Stock up on popcorn
by Tom Sullivan
Reading through the House draft Obamacare replacement bill, don’t get eye strain looking for the “something terrific” Trump promised. It’s not there. Nor is it likely to be as the bill advances as it did in the wee hours this morning:
WASHINGTON (AP) — House Republicans scored a pre-dawn triumph Thursday in their effort to scuttle former President Barack Obama’s health care overhaul, but it masked deeper problems as hospitals, doctors and consumer groups mounted intensifying opposition to the GOP health care drive.
After nearly 18 hours of debate and over two dozen party-line votes, Republicans pushed legislation through the Ways and Means Committee abolishing the tax penalty Obama’s statute imposes on people who don’t purchase insurance and reshaping how millions of Americans buy medical care.
The House Energy and Commerce Committee was still in session at 5 a.m. EST this morning, the Hill reports:
The committee had only made its way through five amendments as of early Thursday morning, meaning Democrats could drag the markup through the rest of the week.
Democrats complained that Republicans are marking up the bill without a score from the Congressional Budget Office, which will indicate how many people may lose coverage under the GOP plan and how much it will cost.
Republicans shot down amendments from Democrats that would have removed a provision defunding Planned Parenthood, kept ObamaCare’s patient protections and change the title of the bill to “Republican Pay More For Less Act.”
Republicans expressed confidence that once it scores the bill’s impacts the CBO will conclude the bill will not throw millions off their health insurance.
Democrat Joe Kennedy III of Massachusetts was not hearing any of it. “I was struck last night by a comment that I heard made by Speaker Ryan, where he called this repeal bill ‘an act of mercy.’ With all due respect to our speaker, he and I must have read different Scripture,” Kennedy said. “There is no mercy in a system that makes healthcare a luxury.” Like one of Al Pacino’s characters, he was just getting warmed up, calling the bill “an act of malice.”

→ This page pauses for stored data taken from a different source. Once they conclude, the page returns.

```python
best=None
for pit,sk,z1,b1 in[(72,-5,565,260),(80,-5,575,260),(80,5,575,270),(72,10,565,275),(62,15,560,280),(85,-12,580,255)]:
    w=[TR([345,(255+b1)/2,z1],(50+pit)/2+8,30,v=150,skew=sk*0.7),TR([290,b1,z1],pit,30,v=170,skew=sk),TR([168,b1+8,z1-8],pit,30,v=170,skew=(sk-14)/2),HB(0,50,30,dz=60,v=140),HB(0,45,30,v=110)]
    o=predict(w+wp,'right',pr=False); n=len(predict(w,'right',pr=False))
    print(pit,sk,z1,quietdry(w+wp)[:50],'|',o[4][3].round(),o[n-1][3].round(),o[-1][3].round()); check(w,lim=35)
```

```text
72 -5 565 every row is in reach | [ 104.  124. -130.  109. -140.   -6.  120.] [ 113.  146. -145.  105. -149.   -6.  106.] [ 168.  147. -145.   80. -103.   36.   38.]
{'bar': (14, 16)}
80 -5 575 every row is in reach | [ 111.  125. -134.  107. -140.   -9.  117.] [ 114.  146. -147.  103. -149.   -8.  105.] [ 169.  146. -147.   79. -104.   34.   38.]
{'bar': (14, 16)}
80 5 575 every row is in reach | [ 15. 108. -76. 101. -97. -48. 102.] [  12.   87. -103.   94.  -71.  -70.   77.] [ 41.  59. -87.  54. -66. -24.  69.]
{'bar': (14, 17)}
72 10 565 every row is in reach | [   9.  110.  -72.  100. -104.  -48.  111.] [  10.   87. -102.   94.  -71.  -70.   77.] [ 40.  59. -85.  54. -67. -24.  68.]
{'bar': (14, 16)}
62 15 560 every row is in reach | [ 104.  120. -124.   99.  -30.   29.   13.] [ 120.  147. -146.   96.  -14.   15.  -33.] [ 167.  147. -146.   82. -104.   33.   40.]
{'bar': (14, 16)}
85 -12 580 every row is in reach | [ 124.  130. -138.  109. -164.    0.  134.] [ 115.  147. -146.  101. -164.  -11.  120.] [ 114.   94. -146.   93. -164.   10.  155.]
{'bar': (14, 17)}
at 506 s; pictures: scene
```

“With all due respect to @SpeakerRyan, he and I must have read different scripture.” – @RepJoeKennedy 🔥 #TrumpCare— justin kanew (@justin_kanew) March 8, 2017
Kennedy will have friends. Major players are lining up against the bill, including the American Medical Association, AARP, the American Nurses Association, the American Hospital Association, and others. The New York Times reports:
House Republicans have been left scrambling to marshal support from businesses and other interests that stand to benefit from lower taxes if the bill passes. Insurers are on the fence, and other powerful forces like pharmaceutical companies remain largely on the sidelines.
Squeezed between wary health care providers and angry conservatives who believe that the bill leaves too much of the Affordable Care Act in place, the Republican leadership and President Trump appear to be facing an uphill climb.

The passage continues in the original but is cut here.